Federal Reserve Bank of New York President William C. Dudley said the pace of improving oversight of over-the-counter derivatives is too slow and regulators may not “go far enough” in curbing risk in the financial system.
“There are significant risks that we will fall short in this arena relative to what we are likely to achieve elsewhere,” Dudley said today in remarks in Paris.
Several nations including the U.S. are trying to align and strengthen rules for the $633 trillion market for swaps and other over-the-counter derivatives. The financial instruments became a target for tougher oversight after the 2008 collapse of Lehman Brothers Holdings Inc. and the rescue of American International Group Inc., two of the largest traders in credit-default swaps.

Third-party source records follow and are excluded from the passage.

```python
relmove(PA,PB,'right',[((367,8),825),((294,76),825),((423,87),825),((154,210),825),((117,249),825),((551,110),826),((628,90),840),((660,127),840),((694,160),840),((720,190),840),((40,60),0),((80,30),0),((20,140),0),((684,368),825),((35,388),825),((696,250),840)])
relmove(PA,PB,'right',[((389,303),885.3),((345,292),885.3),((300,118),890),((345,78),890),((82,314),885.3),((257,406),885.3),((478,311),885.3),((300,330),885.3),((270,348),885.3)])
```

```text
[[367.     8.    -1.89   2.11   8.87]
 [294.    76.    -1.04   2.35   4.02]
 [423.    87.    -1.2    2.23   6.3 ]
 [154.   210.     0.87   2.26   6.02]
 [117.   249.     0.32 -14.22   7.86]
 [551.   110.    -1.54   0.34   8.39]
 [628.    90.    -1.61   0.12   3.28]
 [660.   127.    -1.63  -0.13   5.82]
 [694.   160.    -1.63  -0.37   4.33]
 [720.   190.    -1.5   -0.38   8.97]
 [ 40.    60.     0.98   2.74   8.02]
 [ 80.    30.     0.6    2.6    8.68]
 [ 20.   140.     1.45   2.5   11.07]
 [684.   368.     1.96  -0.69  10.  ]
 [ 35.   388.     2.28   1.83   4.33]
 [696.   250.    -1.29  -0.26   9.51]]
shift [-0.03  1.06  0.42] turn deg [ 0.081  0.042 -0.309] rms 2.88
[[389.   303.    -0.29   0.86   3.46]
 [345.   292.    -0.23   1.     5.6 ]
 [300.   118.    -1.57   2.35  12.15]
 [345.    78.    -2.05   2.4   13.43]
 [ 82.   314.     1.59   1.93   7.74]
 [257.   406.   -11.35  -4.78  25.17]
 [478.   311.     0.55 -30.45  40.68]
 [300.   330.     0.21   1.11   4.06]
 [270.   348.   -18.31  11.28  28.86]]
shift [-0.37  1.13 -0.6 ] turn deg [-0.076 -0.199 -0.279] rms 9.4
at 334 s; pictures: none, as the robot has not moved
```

Plans for international cooperation include boosting the use of clearinghouses, pushing activity onto regulated markets and requiring banks to put up more collateral.
“What matters is not the standardization of OTC derivatives, central clearing or the use of the trade repositories per se, but instead the results that flow from these efforts,” Dudley said. “These institutions are just devices to achieve an end -- less risk, more robustness and greater transparency.”
Dudley, who didn’t comment on the outlook for monetary policy or the economy, said he’s concerned regulators aren’t “yet close to a harmonized, robust OTCD system” as the pace of additional oversight has been too slow.
“It seems to me that we have made much more progress in strengthening individual institutions through higher bank capital and liquidity requirements than we have made in reducing risk in the OTCD space,” Dudley said.
“Some of this is inevitable because OTCD reform is harder” and “requires the creation of new institutions to clear such trades or to house the trade information,” Dudley said.
Increased regulation of OTC derivatives should reduce the risk of funding runs and make the markets “more resilient” and less prone to being “a source of contagion in stressed environments,” he said.
The New York Fed chief said he’s concerned that trades “may not be standardized to the fullest degree possible” and that regulators should “be prepared to push harder for further standardization.” Regulators must also “push against” the “race to the bottom” of central counterparties seeking to maximize profits at the expense of compliance with best practices, he said.
Dudley called for global cooperation and “continued efforts across all stakeholders” to achieve regulators’ goals.
“Authorities must continue to coordinate their oversight of global infrastructures,” he said. One of the reasons progress is difficult is because it “requires national legislation to be flexible enough so that it can work coherently on a global basis.”